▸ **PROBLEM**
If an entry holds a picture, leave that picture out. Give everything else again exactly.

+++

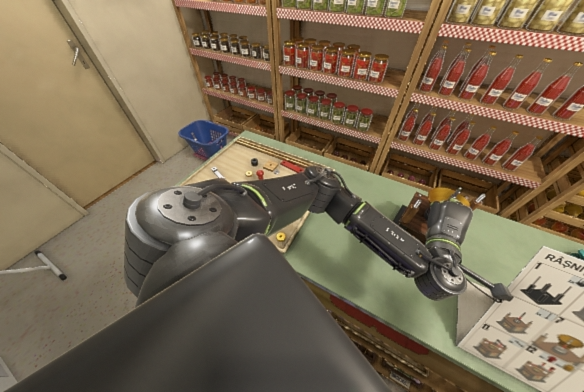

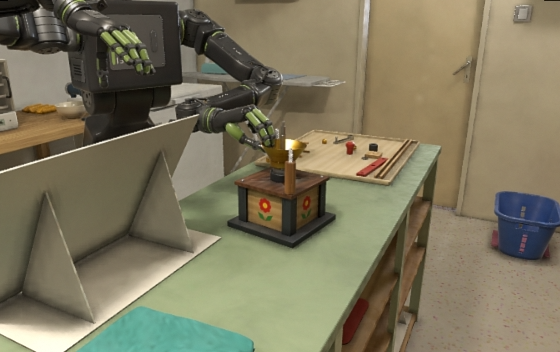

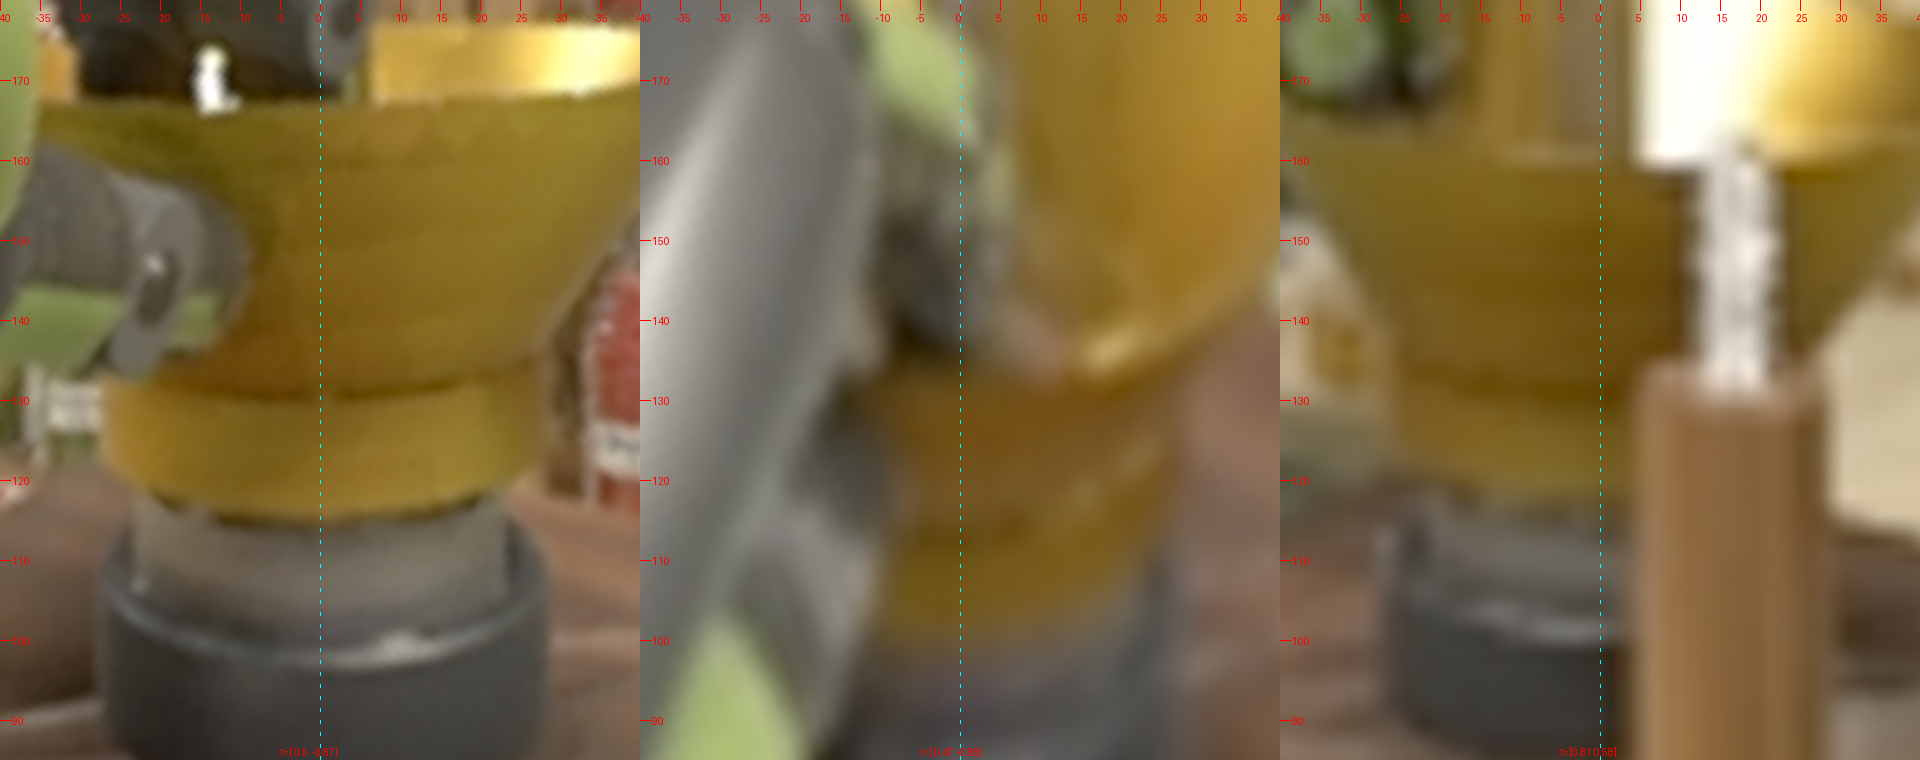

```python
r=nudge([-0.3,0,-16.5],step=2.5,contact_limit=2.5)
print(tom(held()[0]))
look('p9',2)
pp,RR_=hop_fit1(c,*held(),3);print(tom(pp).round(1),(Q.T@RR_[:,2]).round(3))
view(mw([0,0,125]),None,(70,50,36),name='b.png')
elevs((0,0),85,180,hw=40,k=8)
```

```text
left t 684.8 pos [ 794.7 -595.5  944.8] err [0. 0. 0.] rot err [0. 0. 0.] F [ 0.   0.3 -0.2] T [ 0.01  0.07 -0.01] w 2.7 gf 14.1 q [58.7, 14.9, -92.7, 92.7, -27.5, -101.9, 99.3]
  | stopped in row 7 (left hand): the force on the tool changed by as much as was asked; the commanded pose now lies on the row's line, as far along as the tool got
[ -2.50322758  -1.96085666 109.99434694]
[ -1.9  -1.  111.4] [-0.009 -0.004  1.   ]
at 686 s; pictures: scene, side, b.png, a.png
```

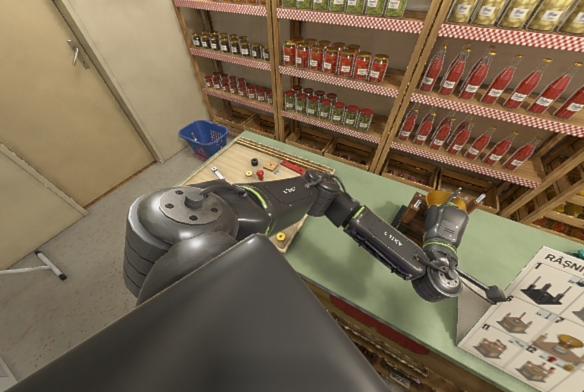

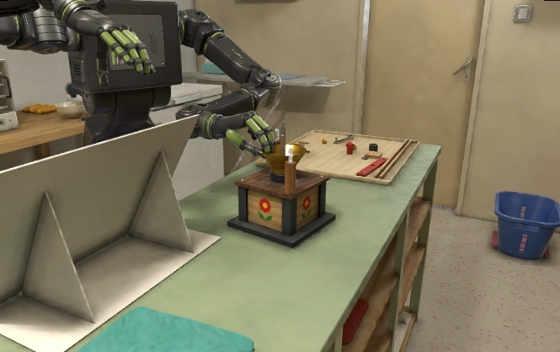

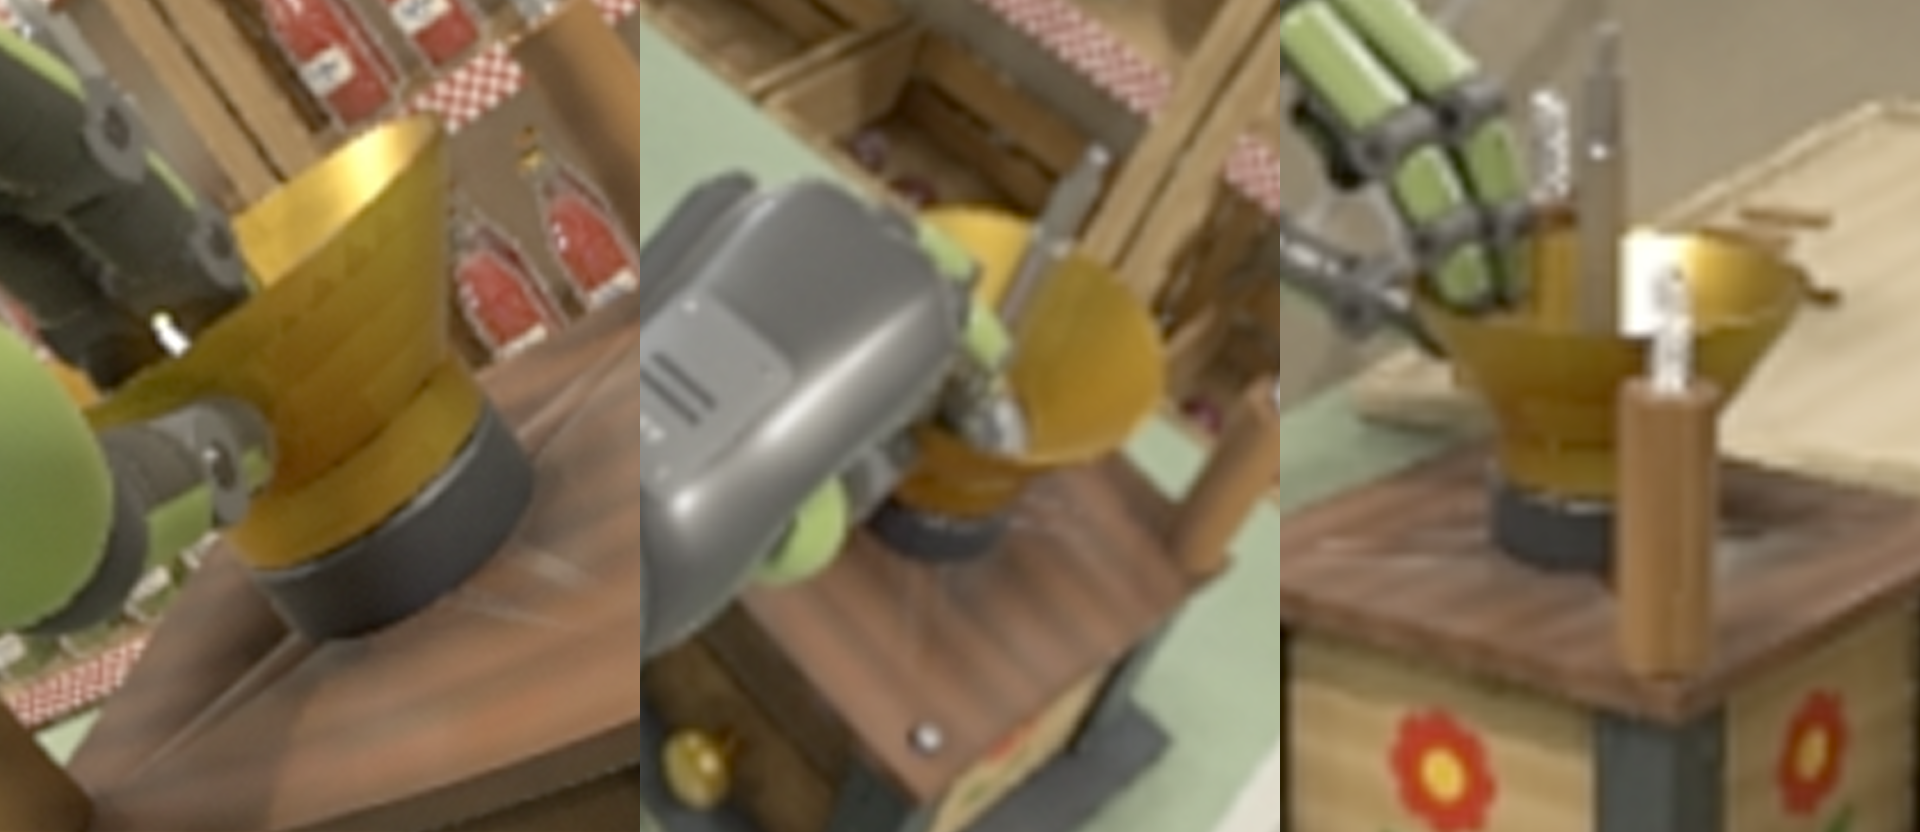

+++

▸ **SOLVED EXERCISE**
```python
r=nudge([-0.3,0,-16.5],step=2.5,contact_limit=2.5)
print(tom(held()[0]))
look('p9',2)
pp,RR_=hop_fit1(c,*held(),3);print(tom(pp).round(1),(Q.T@RR_[:,2]).round(3))
view(mw([0,0,125]),None,(70,50,36),name='b.png')
elevs((0,0),85,180,hw=40,k=8)
```

```text
left t 684.8 pos [ 794.7 -595.5  944.8] err [0. 0. 0.] rot err [0. 0. 0.] F [ 0.   0.3 -0.2] T [ 0.01  0.07 -0.01] w 2.7 gf 14.1 q [58.7, 14.9, -92.7, 92.7, -27.5, -101.9, 99.3]
  | stopped in row 7 (left hand): the force on the tool changed by as much as was asked; the commanded pose now lies on the row's line, as far along as the tool got
[ -2.50322758  -1.96085666 109.99434694]
[ -1.9  -1.  111.4] [-0.009 -0.004  1.   ]
at 686 s; pictures: scene, side, b.png, a.png
```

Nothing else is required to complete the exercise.